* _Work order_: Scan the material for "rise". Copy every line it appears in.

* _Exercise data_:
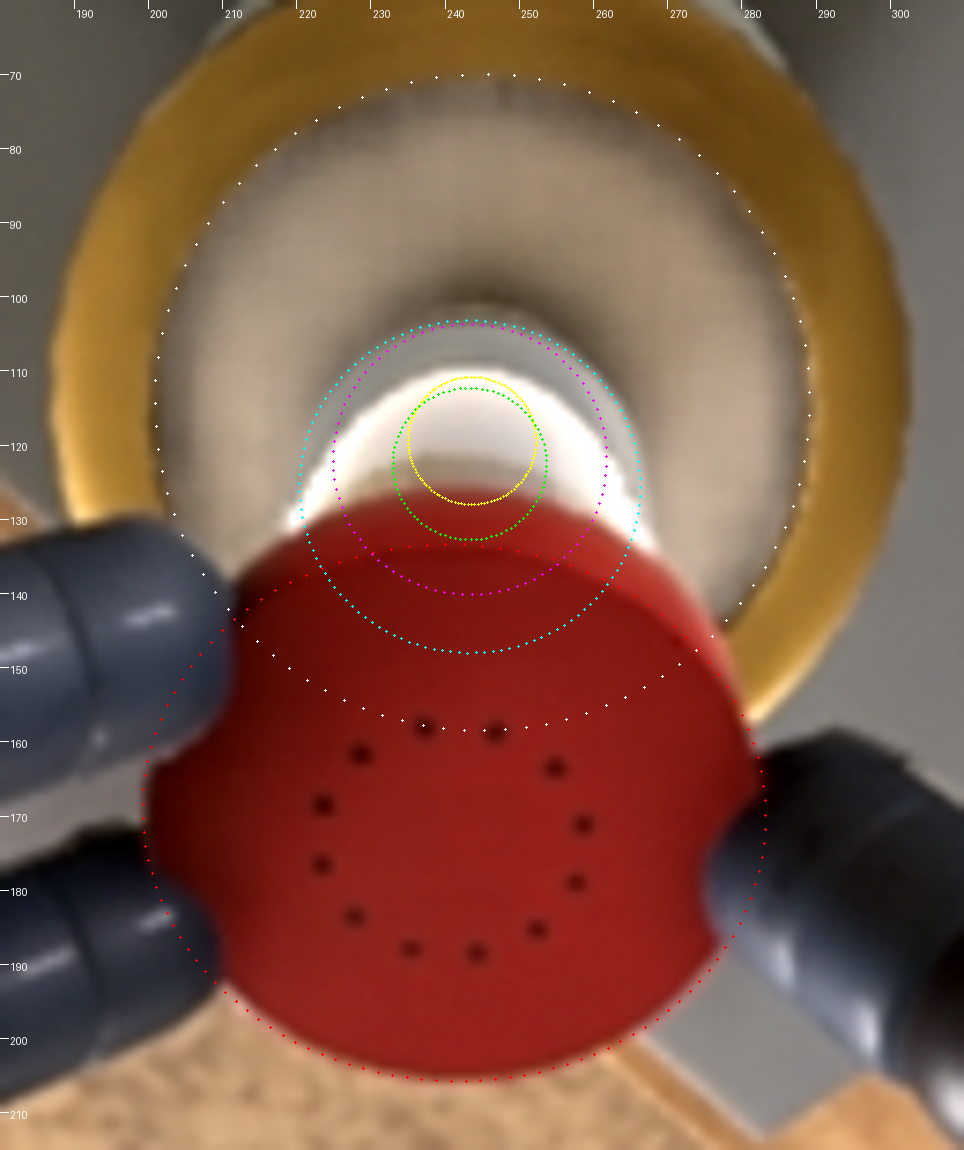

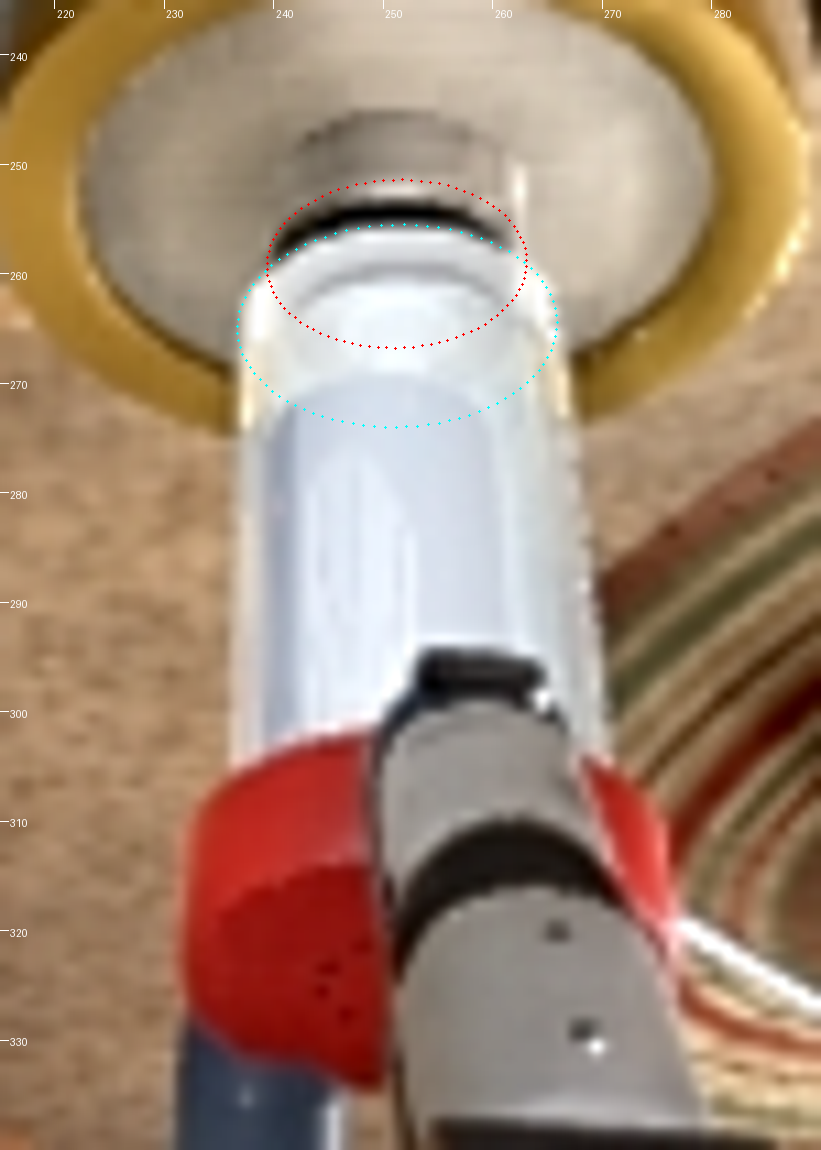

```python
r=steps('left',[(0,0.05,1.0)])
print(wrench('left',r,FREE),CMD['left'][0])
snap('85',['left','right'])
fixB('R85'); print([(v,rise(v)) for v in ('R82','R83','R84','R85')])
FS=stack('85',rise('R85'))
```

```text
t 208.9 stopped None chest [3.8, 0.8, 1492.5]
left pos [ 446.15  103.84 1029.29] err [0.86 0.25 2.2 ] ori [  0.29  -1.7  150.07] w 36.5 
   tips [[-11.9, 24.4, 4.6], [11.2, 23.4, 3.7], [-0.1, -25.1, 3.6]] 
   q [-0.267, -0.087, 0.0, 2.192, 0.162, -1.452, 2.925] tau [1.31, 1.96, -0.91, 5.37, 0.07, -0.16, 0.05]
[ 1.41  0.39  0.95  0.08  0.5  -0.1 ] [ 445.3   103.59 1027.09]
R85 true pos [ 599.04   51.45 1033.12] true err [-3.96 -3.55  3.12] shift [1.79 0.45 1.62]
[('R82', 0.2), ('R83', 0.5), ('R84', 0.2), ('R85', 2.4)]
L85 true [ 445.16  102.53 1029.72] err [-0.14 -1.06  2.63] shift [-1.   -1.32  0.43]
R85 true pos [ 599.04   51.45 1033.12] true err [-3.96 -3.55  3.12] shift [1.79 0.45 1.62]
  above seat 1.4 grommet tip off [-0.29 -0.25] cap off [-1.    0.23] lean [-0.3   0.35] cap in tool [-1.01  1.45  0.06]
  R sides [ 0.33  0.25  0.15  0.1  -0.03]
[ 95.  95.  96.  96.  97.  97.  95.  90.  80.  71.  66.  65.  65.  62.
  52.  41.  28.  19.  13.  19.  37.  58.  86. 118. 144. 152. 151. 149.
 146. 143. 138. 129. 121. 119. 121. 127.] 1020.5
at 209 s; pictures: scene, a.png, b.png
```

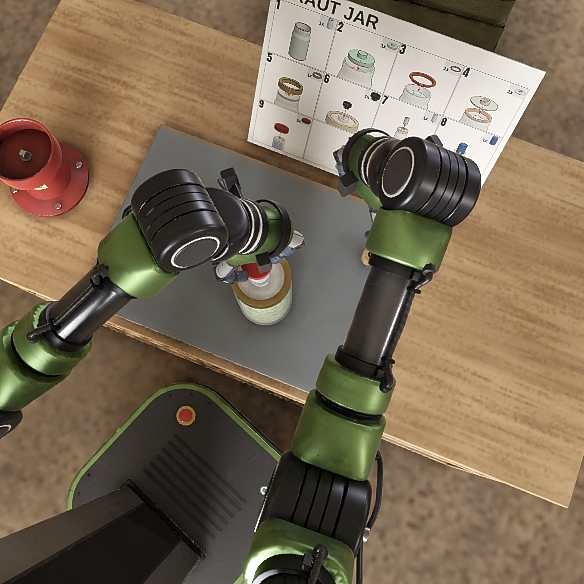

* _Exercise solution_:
fixB('R85'); print([(v,rise(v)) for v in ('R82','R83','R84','R85')])
FS=stack('85',rise('R85'))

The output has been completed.